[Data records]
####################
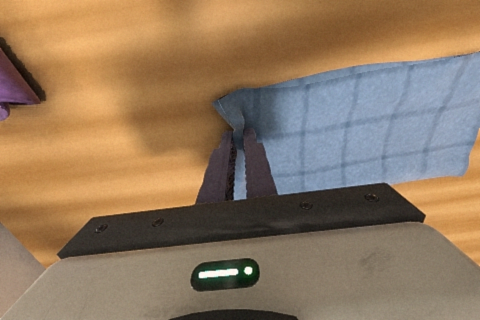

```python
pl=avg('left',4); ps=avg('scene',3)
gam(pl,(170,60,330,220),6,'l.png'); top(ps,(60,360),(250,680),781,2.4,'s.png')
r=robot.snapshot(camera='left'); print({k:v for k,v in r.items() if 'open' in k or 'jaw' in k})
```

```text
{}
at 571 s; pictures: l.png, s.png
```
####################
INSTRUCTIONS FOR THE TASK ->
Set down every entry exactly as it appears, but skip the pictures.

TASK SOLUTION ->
```python
pl=avg('left',4); ps=avg('scene',3)
gam(pl,(170,60,330,220),6,'l.png'); top(ps,(60,360),(250,680),781,2.4,'s.png')
r=robot.snapshot(camera='left'); print({k:v for k,v in r.items() if 'open' in k or 'jaw' in k})
```

```text
{}
at 571 s; pictures: l.png, s.png
```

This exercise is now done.